The picture painted by the report couldn’t be clearer: years of cuts have delivered an aging state workforce that will soon face a wave of retirements while young workers look elsewhere for positions offering better pay and benefits. All this while the state population grows and, with it, the issues state government must deal with.
The report details how
- Florida has 50% fewer state employees per capita than the national average and spends more than 50% less on those employees than the national average, leading to underfunded and overworked agencies unable to meet the demands of today, let alone plan for the challenges of tomorrow.
- After cutting 10% of positions in the State Personnel System (SPS) since 2011, Florida is unprepared to handle an aging population as employment in the public and private sector must increase by more than 12% by 2022 to offset the wave of retirements by the Baby Boomer generation.

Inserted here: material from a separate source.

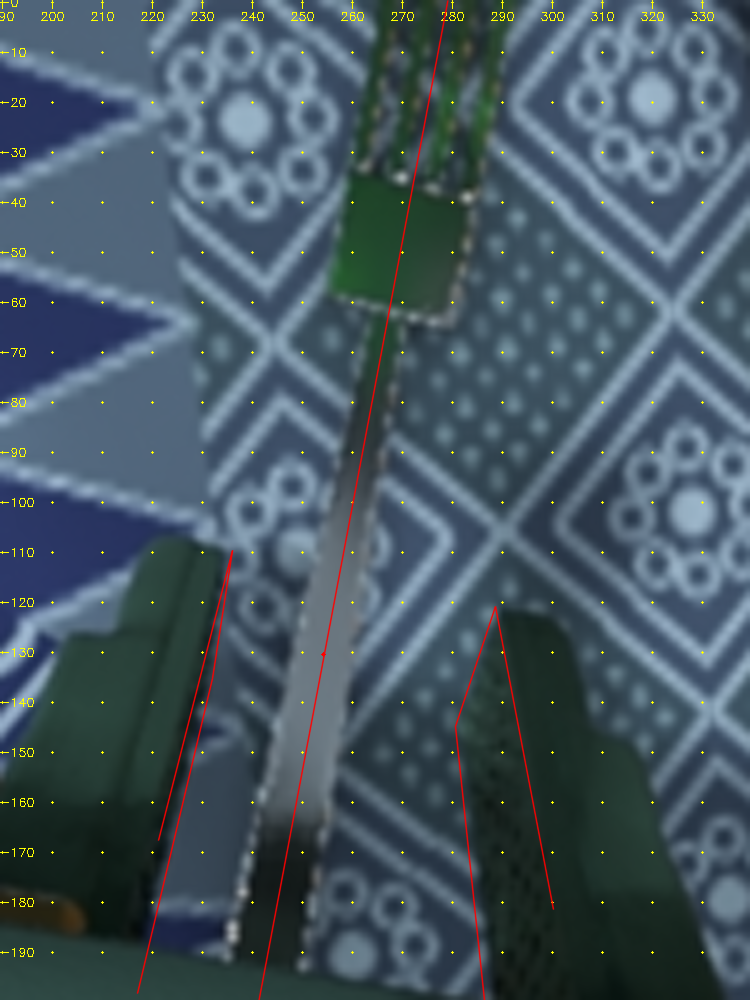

- While managers have avoided the budget ax with their numbers remaining unchanged, the number of SPS positions fell almost 8%.

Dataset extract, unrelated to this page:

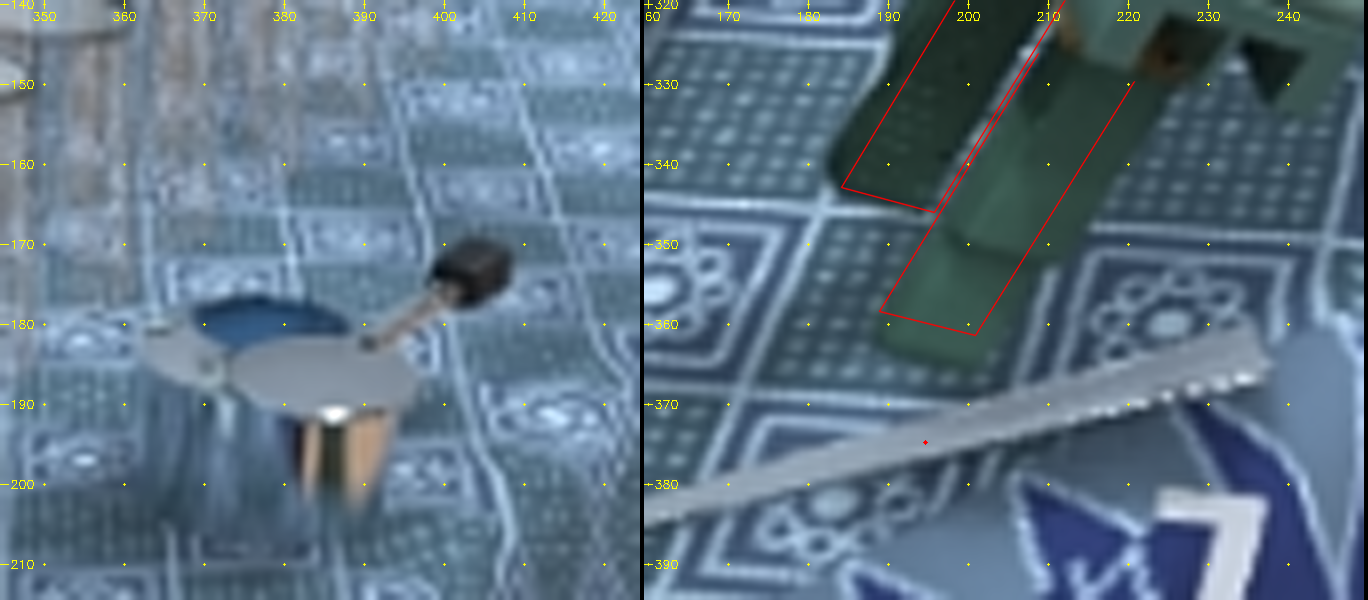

- More than 40% all SPS employees were at or near retirement age while turnover within the past year has spiked by more than 11%.
- Thanks to years of no pay increases and a 3% payroll tax for the previously employer-paid Florida Retirement System, state employees now earn on average 13.5 percent less than employees in all Florida industries.
“I think it is safe to say that very few Floridians would suggest that our neighbors in Alabama faces the same breadth and depth of issues and challenges we do, yet they invest twice as much, per capita, in the services and staff necessary to keep their state moving forward,” said Madtes. “All that taxpayers are asking is for our leaders to invest in making Florida as good as Alabama.”